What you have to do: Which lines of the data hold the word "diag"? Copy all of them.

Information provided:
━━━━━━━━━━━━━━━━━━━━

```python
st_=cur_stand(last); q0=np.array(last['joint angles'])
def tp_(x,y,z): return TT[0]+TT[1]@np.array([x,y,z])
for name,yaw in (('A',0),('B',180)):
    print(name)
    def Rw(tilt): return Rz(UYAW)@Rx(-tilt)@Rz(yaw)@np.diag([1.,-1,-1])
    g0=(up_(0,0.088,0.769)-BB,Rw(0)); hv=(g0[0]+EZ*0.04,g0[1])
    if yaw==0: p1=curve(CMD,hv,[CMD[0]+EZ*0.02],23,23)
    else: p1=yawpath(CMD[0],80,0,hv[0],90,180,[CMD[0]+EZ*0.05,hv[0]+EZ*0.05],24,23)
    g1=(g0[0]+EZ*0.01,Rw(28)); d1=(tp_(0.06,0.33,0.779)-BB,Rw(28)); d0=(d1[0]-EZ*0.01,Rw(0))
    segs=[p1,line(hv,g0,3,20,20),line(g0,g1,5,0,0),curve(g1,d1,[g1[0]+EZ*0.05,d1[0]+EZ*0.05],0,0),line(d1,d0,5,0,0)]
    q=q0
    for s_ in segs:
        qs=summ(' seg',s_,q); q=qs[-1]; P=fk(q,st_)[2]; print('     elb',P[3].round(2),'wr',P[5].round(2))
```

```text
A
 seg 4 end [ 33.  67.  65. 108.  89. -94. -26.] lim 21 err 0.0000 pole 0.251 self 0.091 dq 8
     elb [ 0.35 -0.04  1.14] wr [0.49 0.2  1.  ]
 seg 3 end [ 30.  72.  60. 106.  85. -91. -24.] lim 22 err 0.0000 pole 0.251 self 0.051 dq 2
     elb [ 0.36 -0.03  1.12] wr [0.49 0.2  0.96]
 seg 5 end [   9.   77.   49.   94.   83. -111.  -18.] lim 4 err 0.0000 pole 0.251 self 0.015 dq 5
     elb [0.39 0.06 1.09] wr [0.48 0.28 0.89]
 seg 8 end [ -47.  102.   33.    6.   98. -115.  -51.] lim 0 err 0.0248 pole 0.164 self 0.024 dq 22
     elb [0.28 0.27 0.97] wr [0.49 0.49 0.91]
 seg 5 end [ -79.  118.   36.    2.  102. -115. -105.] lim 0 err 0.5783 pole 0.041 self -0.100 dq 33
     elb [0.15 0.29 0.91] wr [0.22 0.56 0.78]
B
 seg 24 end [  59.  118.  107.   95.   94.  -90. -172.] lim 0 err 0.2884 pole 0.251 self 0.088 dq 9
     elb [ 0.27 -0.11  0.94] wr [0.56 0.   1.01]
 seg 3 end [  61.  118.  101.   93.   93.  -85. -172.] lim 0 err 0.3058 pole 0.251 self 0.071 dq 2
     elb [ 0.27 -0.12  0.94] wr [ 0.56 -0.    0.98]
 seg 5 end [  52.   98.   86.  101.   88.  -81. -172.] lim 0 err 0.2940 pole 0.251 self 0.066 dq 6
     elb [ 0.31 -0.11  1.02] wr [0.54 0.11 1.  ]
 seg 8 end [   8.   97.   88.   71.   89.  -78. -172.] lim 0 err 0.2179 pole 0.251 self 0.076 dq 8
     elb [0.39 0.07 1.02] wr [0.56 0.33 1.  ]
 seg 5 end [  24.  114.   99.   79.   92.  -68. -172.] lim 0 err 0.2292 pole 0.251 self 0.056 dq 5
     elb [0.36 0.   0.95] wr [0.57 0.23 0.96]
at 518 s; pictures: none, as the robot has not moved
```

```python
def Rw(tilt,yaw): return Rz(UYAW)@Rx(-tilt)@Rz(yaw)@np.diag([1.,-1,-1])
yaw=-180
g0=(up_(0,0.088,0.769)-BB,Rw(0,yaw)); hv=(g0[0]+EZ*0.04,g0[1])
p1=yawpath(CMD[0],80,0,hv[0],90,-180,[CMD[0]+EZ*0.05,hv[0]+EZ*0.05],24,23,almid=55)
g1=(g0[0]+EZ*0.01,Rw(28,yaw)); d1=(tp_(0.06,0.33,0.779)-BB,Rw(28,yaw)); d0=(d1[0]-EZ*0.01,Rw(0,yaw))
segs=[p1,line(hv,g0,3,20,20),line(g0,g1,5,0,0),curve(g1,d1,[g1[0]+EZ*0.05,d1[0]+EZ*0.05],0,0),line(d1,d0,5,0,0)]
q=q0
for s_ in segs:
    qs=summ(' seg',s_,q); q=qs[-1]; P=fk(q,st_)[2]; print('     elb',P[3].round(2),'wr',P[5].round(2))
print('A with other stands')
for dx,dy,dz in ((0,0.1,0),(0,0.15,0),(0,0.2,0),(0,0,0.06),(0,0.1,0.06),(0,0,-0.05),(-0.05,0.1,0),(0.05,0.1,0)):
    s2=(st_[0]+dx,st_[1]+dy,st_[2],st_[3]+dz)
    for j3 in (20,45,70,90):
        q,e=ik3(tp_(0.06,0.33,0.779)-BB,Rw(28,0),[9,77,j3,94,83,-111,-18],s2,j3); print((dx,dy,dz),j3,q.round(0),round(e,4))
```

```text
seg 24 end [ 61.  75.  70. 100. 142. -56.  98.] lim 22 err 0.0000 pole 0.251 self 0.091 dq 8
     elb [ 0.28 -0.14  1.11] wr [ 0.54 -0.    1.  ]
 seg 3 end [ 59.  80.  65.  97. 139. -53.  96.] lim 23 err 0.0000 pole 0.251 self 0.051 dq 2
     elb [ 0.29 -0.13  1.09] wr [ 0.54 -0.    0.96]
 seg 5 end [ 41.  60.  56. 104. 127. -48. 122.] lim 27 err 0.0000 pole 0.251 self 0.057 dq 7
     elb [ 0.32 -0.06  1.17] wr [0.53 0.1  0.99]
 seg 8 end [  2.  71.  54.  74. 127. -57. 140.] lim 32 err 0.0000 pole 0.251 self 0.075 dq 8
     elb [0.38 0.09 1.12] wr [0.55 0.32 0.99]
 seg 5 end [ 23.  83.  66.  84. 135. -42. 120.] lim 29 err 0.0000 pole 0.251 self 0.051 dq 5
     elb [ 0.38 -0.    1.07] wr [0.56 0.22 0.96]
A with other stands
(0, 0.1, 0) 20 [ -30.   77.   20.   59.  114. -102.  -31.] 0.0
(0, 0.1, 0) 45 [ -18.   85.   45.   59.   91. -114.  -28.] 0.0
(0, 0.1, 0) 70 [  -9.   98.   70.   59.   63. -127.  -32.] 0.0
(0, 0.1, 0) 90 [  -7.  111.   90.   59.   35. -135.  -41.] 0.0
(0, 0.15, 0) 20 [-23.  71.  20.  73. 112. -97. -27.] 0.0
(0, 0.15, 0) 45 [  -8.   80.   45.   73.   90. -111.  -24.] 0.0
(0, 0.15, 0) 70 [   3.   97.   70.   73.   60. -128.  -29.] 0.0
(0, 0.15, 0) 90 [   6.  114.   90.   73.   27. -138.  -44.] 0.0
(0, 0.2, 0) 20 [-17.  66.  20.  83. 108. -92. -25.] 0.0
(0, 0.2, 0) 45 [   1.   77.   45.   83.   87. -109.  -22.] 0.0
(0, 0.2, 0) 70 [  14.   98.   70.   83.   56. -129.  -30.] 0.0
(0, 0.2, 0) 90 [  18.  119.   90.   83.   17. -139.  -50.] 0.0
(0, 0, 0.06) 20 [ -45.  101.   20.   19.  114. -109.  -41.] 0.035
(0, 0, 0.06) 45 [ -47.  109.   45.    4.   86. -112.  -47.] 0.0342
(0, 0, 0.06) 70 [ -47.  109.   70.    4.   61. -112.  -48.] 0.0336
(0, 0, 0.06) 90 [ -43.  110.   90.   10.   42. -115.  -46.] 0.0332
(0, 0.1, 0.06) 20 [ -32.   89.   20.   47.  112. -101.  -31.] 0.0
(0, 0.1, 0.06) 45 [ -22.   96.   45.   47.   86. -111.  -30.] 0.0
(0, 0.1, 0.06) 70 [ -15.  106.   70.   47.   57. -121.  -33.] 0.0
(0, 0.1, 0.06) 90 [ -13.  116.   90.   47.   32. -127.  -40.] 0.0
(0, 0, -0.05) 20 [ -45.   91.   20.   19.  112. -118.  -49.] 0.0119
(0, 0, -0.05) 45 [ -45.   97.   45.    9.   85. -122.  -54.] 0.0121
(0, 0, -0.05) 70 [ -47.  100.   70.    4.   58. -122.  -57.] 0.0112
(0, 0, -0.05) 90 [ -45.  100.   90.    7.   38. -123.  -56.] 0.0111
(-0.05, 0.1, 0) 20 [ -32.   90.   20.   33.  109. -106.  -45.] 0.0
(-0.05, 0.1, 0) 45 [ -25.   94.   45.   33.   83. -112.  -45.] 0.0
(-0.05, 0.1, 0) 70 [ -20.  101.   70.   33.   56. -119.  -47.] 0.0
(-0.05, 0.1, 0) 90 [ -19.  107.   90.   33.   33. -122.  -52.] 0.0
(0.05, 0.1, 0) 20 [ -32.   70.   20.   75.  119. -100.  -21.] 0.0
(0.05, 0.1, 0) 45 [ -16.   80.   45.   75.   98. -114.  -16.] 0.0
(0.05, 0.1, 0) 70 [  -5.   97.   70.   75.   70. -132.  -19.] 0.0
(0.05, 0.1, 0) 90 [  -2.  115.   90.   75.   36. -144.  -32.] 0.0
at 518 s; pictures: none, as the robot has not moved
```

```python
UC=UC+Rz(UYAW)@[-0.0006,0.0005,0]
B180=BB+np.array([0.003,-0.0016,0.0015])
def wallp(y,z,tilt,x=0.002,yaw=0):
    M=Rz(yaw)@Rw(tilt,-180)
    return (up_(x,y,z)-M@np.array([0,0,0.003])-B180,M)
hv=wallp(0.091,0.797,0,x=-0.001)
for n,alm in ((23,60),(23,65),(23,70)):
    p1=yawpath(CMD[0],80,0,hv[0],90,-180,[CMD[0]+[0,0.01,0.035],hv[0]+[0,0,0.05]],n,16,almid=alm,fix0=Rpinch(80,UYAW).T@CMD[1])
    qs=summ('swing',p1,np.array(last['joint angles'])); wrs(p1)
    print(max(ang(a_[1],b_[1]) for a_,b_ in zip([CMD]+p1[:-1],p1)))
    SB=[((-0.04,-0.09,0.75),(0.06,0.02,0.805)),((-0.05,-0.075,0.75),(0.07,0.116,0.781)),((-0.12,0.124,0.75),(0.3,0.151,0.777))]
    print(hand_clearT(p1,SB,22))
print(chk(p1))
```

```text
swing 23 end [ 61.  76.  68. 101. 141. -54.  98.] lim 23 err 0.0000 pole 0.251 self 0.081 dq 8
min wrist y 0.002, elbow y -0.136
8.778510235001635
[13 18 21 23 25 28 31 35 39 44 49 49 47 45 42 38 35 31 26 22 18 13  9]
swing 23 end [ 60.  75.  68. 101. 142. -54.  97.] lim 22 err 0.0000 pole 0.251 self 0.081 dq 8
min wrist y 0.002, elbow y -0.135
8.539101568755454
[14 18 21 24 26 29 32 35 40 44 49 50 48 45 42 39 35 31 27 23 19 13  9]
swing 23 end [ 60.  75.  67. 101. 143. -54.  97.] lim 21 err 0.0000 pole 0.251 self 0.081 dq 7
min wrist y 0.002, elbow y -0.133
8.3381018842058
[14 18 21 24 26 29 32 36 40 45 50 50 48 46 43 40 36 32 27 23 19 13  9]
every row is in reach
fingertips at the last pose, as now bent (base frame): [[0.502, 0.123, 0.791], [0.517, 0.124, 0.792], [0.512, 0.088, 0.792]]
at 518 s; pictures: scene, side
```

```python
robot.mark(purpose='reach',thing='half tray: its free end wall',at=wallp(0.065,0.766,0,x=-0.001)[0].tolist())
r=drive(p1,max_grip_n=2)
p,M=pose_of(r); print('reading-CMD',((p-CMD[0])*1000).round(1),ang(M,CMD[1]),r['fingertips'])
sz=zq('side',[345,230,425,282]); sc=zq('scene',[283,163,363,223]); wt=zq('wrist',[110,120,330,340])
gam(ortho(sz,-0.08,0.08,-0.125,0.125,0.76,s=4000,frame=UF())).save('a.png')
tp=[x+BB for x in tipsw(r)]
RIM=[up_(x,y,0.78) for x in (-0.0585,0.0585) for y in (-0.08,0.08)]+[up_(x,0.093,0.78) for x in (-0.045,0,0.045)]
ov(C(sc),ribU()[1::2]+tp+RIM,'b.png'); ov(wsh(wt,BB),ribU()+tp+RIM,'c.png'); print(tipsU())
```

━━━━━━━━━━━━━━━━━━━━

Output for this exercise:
    def Rw(tilt): return Rz(UYAW)@Rx(-tilt)@Rz(yaw)@np.diag([1.,-1,-1])
def Rw(tilt,yaw): return Rz(UYAW)@Rx(-tilt)@Rz(yaw)@np.diag([1.,-1,-1])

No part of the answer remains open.